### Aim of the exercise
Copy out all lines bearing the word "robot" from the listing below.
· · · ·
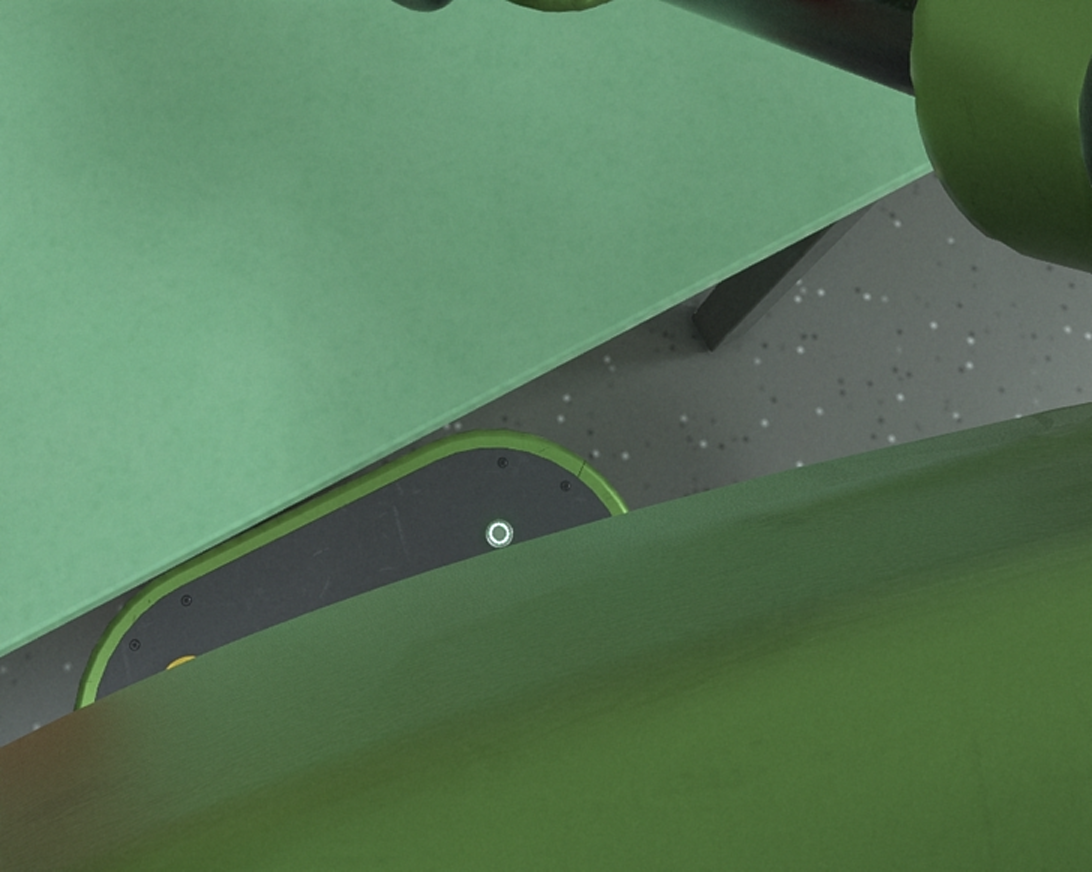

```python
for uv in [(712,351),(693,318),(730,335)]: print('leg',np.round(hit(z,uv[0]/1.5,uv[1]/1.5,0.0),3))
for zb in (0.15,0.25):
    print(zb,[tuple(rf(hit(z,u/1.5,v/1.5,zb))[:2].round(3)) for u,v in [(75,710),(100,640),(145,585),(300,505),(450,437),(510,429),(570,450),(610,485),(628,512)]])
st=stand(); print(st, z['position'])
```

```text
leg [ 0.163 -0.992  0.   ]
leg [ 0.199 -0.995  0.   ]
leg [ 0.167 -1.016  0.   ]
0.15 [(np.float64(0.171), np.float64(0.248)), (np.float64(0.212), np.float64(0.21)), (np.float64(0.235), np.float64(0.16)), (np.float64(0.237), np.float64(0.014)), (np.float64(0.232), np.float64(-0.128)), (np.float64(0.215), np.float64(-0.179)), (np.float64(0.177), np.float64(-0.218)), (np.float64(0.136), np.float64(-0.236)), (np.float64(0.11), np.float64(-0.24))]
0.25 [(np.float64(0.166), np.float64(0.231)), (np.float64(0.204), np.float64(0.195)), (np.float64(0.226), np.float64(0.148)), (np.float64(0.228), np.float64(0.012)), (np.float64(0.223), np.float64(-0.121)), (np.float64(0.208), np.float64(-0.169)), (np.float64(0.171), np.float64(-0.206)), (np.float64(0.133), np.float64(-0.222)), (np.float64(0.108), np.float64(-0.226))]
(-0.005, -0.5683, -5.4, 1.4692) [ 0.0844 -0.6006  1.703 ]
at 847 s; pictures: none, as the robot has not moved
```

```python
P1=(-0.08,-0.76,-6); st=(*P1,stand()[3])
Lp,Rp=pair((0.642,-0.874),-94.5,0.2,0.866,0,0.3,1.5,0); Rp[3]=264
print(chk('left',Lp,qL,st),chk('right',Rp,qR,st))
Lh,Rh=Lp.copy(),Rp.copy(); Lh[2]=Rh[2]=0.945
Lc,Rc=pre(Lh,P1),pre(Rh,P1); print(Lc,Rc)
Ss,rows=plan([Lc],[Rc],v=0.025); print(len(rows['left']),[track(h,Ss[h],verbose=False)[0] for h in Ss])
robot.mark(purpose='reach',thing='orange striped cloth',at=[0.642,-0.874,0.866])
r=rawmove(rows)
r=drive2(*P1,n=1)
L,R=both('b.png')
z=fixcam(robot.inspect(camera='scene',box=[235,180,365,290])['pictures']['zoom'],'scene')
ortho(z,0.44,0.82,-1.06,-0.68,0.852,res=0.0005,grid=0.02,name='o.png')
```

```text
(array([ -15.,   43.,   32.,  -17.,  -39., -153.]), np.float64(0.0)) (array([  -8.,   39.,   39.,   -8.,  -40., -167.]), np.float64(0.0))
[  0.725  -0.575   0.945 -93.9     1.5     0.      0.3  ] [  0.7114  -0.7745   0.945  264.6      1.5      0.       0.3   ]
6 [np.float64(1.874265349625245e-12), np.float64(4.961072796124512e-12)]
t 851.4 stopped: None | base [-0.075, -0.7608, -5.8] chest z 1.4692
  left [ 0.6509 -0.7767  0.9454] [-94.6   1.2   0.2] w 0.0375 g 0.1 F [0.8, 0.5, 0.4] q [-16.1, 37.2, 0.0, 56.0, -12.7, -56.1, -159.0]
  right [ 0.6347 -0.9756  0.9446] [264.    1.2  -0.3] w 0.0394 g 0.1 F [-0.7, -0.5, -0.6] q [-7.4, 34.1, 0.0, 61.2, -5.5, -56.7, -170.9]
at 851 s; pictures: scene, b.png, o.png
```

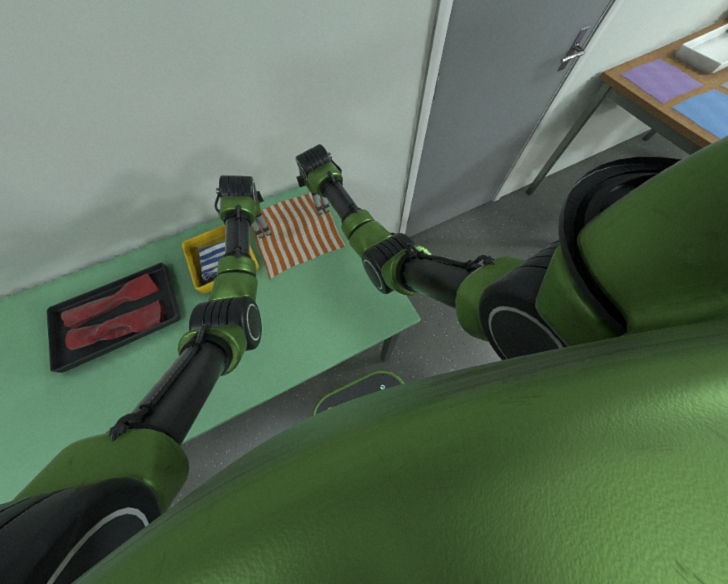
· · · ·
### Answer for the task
at 847 s; pictures: none, as the robot has not moved
robot.mark(purpose='reach',thing='orange striped cloth',at=[0.642,-0.874,0.866])
z=fixcam(robot.inspect(camera='scene',box=[235,180,365,290])['pictures']['zoom'],'scene')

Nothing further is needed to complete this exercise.